Sam contemplated the drive home. His car had a clutch — hey, it saved gas! Pushing the gas or clutch pedal with his right foot was not going to be a trial. Even once. But stopping was going to be interesting.

“Okay, I’m ready to go,” he told her. She grinned, and he got up when she did.

She had, he found, a tiny Mini Cooper. He was tempted to balk, instead of trying to bend down far enough to get into it. Still, the alternative was driving home by himself ... so he grit his teeth and got in.

She started the engine and glanced at him for a second. “For your information, Detective, I’ve 75,000 miles in this car and I just put in my third engine. In theory, so they say, I have the best engine they make. In truth, the stock engines are puny. I am not going to race to your apartment, as you would probably knock another ten thousand miles off this engine if I get it over six grand.”

Sam chuckled. “I wondered what your interest in the girl was. You’re not a girl perv, you’re a car perv.”

She laughed. “Got it in one, old man! I know they make better engines than what I’ve seen so far, and I want one!”

“Would you stop with the old man, shit?” he asked her.

“Why? It’s not like you are ever going to get in my panties.”

“Woman, I’m just a cop, doing the job. I’ll get my twenty in and I’ll retire to a cabin in the mountains where I’ll fish and drink beer for six months until my liver croaks. Please don’t inflict your personal drama on me.”

She laughed and in about six seconds was going sixty miles an hour, having blurred through the gears.

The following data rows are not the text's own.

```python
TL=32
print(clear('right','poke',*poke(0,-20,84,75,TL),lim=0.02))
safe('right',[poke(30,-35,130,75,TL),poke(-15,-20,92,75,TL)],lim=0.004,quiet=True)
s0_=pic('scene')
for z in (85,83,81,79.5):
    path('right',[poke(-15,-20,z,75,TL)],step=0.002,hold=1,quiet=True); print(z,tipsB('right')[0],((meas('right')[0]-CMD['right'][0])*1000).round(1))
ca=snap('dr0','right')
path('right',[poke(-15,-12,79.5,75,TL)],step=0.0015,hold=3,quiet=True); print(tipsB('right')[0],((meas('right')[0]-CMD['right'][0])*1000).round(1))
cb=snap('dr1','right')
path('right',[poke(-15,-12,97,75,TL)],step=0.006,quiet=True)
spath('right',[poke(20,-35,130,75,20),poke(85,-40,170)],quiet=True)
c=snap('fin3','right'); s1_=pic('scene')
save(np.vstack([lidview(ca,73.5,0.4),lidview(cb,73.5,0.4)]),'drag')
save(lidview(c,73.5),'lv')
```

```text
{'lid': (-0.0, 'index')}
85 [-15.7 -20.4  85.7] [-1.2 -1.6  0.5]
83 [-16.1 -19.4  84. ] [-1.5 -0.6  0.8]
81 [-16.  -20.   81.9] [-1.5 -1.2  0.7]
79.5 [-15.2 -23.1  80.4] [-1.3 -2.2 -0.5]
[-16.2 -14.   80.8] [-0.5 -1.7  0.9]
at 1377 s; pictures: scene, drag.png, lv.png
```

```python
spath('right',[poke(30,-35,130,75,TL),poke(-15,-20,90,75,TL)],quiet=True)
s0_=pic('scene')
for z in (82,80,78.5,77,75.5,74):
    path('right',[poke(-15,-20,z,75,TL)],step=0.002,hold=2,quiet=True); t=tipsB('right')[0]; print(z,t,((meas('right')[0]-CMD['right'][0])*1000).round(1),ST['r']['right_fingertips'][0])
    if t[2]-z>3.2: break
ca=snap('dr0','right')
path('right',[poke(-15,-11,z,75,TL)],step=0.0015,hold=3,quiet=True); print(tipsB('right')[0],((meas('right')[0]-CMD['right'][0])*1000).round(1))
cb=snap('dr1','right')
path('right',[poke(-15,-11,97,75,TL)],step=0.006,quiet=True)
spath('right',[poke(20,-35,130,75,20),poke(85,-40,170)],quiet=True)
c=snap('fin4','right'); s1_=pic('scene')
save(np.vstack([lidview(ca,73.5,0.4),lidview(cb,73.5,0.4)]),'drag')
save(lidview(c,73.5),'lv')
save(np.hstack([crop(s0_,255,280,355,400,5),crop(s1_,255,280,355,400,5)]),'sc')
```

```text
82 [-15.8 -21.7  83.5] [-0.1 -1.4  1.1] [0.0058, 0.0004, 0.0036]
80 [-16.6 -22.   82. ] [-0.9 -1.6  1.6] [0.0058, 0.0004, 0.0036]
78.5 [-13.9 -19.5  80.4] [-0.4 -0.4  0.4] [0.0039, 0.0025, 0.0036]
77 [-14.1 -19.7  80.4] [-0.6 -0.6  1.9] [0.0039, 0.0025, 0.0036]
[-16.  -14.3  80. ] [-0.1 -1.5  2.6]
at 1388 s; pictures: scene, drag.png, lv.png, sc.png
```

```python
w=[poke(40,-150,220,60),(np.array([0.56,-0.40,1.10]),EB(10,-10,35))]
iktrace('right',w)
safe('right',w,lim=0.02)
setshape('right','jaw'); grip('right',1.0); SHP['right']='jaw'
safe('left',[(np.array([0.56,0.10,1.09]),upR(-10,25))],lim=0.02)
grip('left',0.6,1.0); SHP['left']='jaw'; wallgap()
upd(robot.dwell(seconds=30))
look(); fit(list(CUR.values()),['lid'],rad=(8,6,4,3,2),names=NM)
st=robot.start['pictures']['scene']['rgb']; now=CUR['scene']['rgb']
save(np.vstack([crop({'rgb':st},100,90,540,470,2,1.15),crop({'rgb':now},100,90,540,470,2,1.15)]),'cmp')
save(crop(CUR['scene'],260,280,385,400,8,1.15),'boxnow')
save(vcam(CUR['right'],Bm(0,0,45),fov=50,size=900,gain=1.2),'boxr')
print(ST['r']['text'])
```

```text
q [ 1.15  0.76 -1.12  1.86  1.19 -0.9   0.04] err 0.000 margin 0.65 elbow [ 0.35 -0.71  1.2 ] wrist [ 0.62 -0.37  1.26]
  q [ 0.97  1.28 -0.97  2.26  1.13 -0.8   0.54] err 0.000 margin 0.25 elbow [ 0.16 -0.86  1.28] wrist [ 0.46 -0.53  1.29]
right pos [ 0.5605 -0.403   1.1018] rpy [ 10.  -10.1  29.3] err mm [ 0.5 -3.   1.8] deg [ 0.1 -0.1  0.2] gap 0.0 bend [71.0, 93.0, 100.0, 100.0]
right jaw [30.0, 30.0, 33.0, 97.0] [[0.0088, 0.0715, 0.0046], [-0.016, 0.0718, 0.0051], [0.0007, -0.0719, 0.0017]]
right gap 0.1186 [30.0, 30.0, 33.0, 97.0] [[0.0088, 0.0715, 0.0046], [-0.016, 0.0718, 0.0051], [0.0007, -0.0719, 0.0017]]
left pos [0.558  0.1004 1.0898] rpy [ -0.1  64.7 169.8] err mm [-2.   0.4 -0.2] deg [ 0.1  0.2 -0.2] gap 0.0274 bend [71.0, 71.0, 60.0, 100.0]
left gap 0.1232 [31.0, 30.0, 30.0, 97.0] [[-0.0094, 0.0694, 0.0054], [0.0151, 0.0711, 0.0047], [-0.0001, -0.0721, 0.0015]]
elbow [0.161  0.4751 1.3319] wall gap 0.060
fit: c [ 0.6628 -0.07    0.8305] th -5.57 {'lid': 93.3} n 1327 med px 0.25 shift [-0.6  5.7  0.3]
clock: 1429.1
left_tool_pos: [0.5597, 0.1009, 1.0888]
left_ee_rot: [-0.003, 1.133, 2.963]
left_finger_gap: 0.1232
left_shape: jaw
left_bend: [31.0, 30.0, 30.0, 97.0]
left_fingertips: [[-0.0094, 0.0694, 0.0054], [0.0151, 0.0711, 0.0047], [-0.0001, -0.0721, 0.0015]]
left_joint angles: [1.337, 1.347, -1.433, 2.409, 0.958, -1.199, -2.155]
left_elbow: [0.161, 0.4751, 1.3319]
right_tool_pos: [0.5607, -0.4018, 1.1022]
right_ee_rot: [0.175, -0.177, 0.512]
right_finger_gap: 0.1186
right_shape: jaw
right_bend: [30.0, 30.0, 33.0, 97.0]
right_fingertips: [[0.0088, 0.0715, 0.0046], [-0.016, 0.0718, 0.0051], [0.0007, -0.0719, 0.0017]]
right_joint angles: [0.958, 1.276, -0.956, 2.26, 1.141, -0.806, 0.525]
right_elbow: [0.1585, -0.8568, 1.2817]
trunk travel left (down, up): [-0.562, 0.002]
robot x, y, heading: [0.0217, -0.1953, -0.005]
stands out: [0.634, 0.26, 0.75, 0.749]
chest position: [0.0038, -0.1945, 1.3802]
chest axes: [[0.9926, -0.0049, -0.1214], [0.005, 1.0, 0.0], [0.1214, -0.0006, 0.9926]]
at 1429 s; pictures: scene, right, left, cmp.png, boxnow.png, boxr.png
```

“I am ever so glad,” Sam said sourly, “that you are taking it easy on that poor engine of yours.”

Still, the half hour trip was done in nineteen minutes, and his leg hadn’t been battered enough so he couldn’t walk. He sketched her a sarcastic salute and headed into his apartment complex.

Normally, Sam parked in back and then came up the steps behind the building to his apartment. This time he came in from the front. Little things can save you; this time it was the fact that if he’d been coming the other way, he would have reached his front door first and it would have opened towards him. This direction, he had to walk past his living room before reaching the door, and the door opened away from him.

As he got even with the living room window of his neighbor’s apartment, he felt his scalp prickle; once again shivers ran up and down his spine. He’d been winded coming up the steps; he’d been walking slowly. Now he stopped; his weapon coming out and up instinctively. He took a hasty step backwards and then another.

The neighbor’s living room drapes were open; they’d been watching TV. He saw Jack Keesler, who was sitting with his wife on the sofa, staring at him in shock, Sam standing near the open screen door. “Call 911,” Sam called to him, suddenly even more terrified. Jack and Ellie Keesler had a five year old daughter and another, younger, toddler. “Tell them, officer needs assistance!” He backed up another step, even with Jack’s door. “Close and lock your front door! Lock you, Ellie and the kids in the bathroom!”

He’d hardly said the last word when his front window exploded, and he saw the dark shape lunging towards him. He fired once, letting the recoil knock him backwards; he rolled to one side, listening to scrabbling claws inches from his head. He rolled over onto his belly and brought his piece up into position again. He saw the dark shape stop and saw it look his way. Sam fired again; a fraction of a second after it spun and lunged down the steps.

Sam stayed down, his weapon ready, breathing heavily, and once again more afraid than he could ever remember before in his life.

It took a couple of minutes before people started poking their noses out their doors, looking to see what was going on. Sam took another deep breath, and then levered himself to a standing position, keeping his back to the cinder block wall. He let his weapon fall to his side, but he wasn’t certain enough to put it away.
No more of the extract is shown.